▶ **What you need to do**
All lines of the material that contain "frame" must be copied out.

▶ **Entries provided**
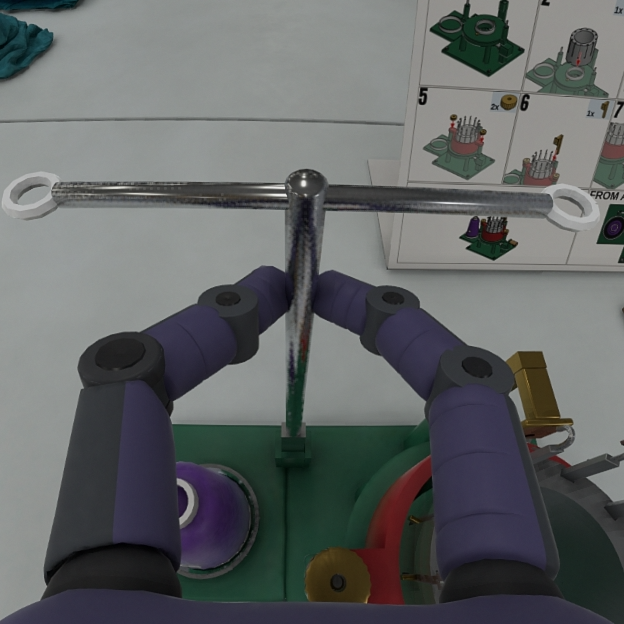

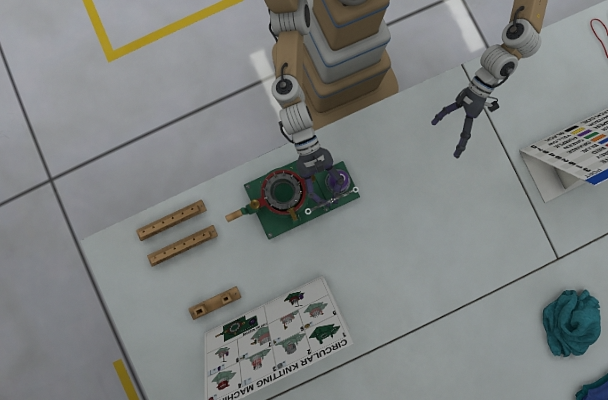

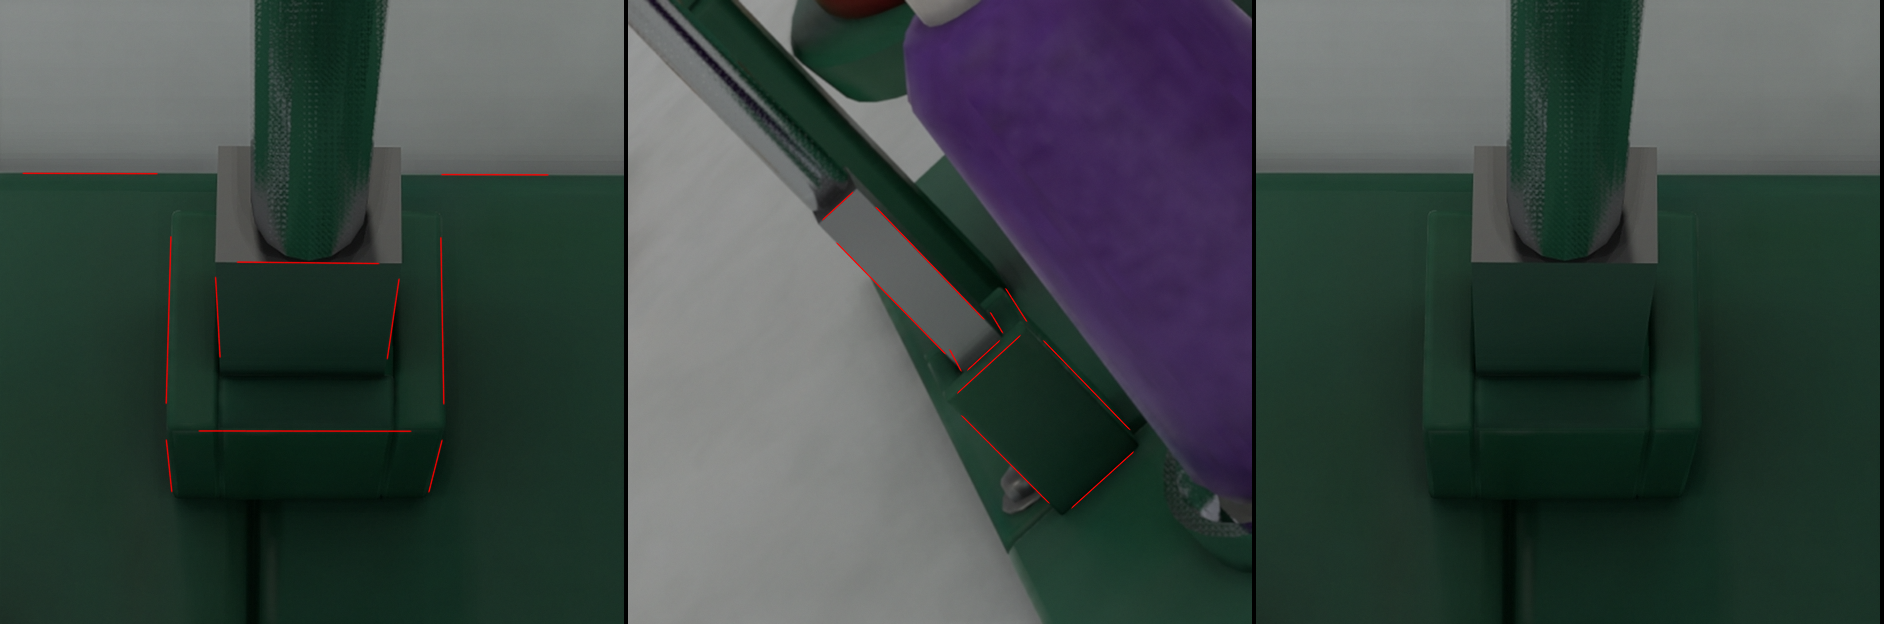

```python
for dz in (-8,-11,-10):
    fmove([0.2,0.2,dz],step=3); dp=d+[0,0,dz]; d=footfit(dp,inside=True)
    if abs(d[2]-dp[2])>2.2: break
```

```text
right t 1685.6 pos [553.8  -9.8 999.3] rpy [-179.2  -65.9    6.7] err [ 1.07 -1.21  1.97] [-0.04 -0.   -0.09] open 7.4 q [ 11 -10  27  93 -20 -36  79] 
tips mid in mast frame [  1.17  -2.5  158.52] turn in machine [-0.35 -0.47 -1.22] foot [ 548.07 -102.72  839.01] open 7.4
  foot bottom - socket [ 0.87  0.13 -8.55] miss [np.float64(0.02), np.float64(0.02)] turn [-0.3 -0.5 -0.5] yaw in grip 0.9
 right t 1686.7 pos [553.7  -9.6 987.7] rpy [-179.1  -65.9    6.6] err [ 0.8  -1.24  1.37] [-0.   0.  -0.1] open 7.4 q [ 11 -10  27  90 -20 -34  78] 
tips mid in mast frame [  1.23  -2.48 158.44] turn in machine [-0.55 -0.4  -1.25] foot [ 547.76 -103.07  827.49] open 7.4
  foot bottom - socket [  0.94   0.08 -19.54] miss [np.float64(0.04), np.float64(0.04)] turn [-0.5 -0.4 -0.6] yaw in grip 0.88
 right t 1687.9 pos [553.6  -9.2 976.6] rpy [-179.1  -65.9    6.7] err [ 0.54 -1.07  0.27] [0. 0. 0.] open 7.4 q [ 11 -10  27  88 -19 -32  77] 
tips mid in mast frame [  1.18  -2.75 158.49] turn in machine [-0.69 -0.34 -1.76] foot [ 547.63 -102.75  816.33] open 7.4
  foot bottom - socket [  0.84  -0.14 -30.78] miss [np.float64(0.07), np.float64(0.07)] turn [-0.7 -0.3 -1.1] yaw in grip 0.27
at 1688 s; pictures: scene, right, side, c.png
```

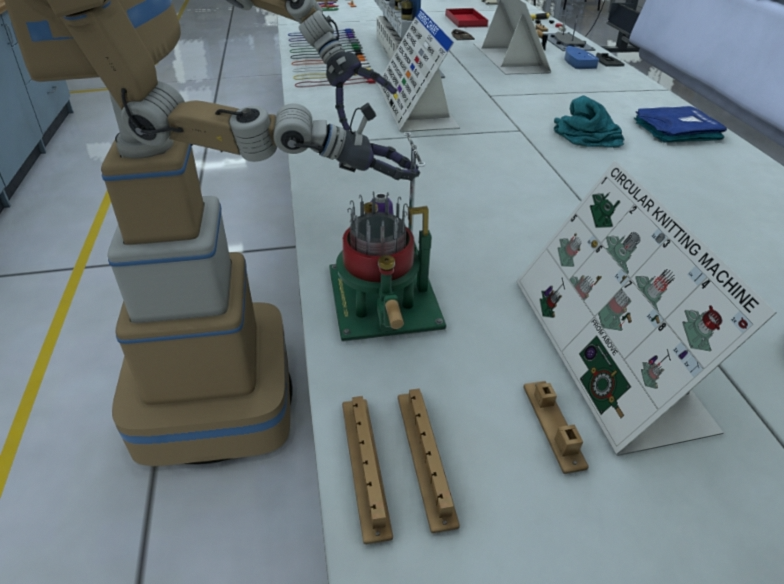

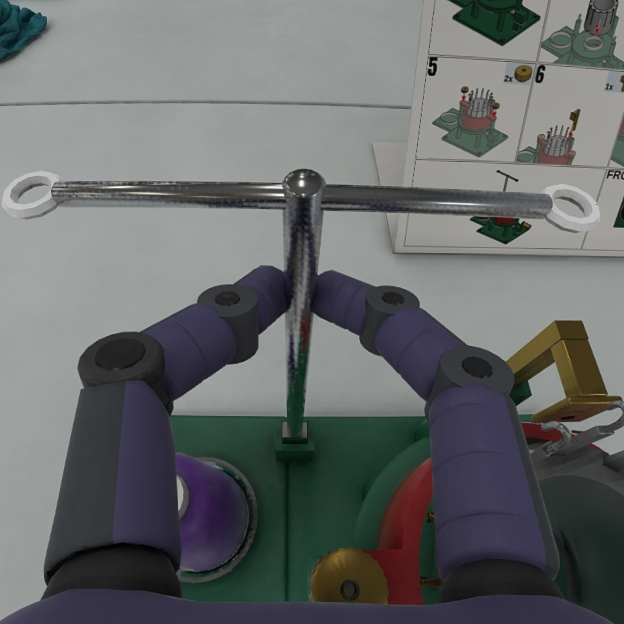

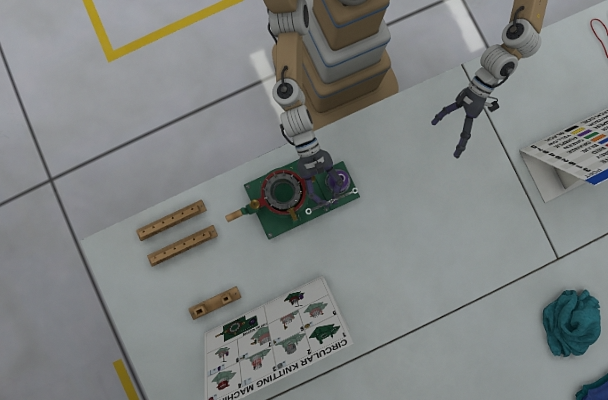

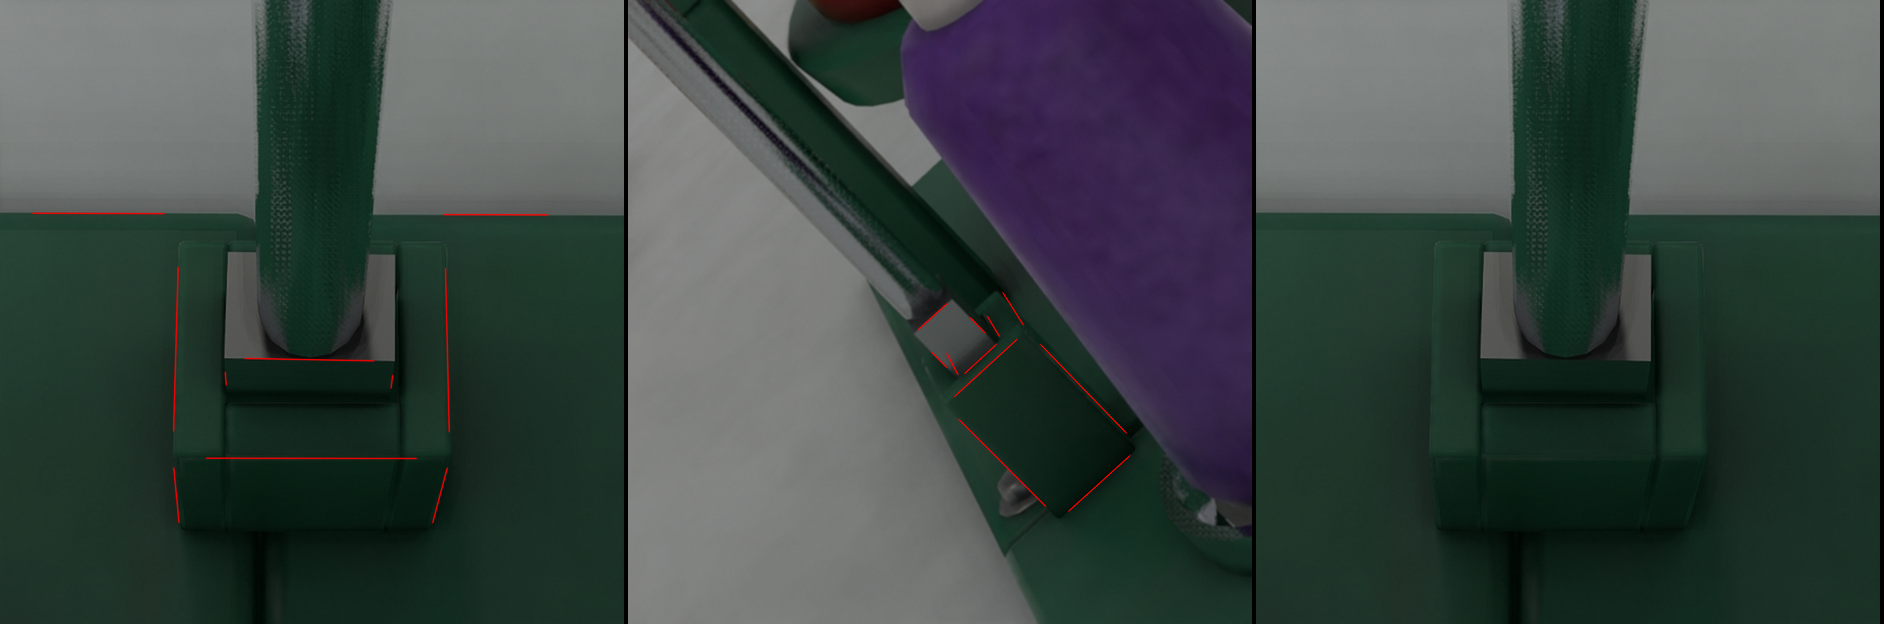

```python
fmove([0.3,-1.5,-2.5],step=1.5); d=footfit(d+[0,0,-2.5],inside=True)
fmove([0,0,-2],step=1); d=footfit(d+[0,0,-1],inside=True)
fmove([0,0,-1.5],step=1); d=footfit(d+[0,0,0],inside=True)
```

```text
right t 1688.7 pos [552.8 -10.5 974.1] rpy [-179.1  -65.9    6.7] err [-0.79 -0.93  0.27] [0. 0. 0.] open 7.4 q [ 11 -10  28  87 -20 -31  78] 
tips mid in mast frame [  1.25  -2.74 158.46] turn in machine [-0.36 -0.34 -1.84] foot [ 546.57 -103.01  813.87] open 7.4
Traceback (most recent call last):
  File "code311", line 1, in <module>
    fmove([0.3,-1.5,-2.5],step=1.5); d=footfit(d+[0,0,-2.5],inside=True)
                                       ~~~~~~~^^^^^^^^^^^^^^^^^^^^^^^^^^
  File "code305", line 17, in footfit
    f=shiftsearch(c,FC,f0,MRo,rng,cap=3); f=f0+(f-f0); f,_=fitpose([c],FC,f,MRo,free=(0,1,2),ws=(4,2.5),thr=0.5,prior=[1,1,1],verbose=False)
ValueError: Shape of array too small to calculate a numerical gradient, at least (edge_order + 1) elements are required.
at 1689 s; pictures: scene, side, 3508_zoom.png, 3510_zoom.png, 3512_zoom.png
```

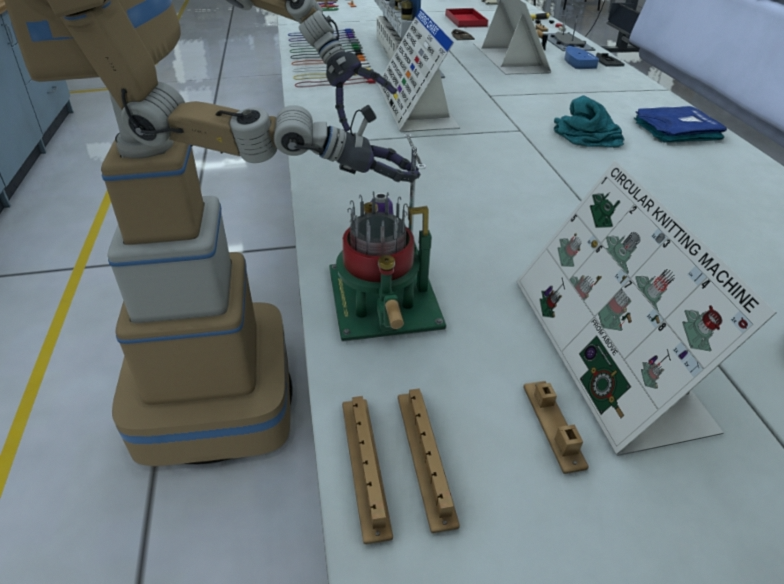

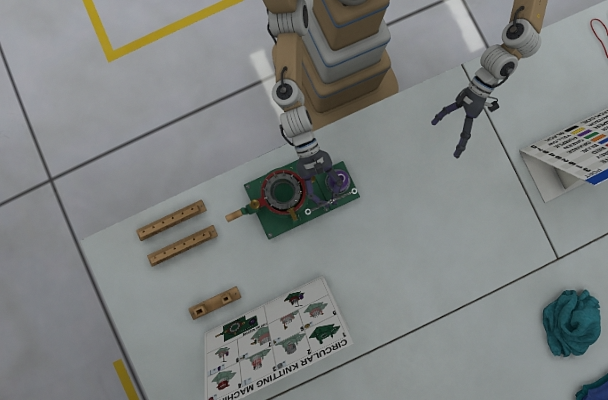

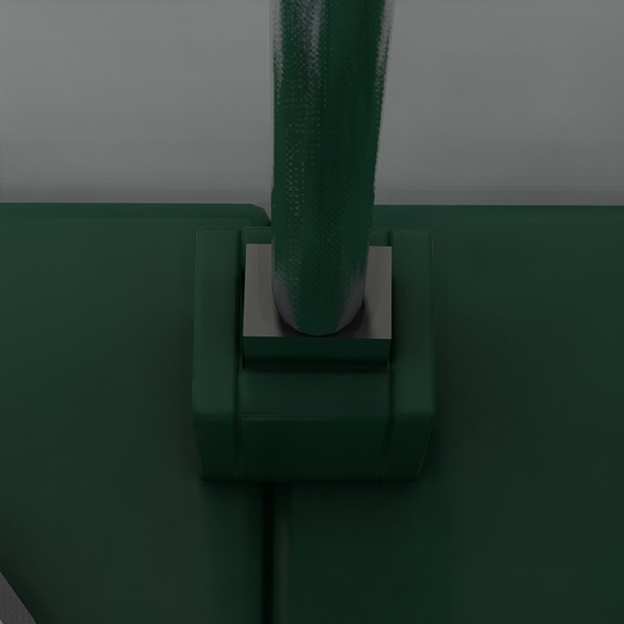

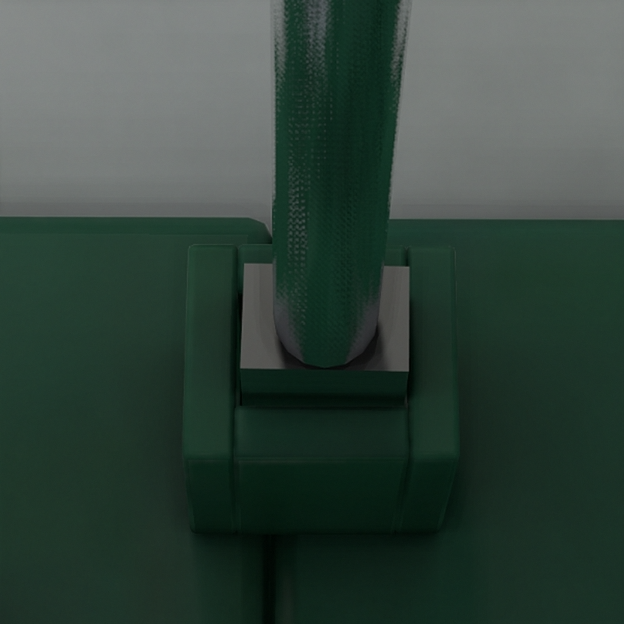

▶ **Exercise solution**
tips mid in mast frame [  1.17  -2.5  158.52] turn in machine [-0.35 -0.47 -1.22] foot [ 548.07 -102.72  839.01] open 7.4
tips mid in mast frame [  1.23  -2.48 158.44] turn in machine [-0.55 -0.4  -1.25] foot [ 547.76 -103.07  827.49] open 7.4
tips mid in mast frame [  1.18  -2.75 158.49] turn in machine [-0.69 -0.34 -1.76] foot [ 547.63 -102.75  816.33] open 7.4
tips mid in mast frame [  1.25  -2.74 158.46] turn in machine [-0.36 -0.34 -1.84] foot [ 546.57 -103.01  813.87] open 7.4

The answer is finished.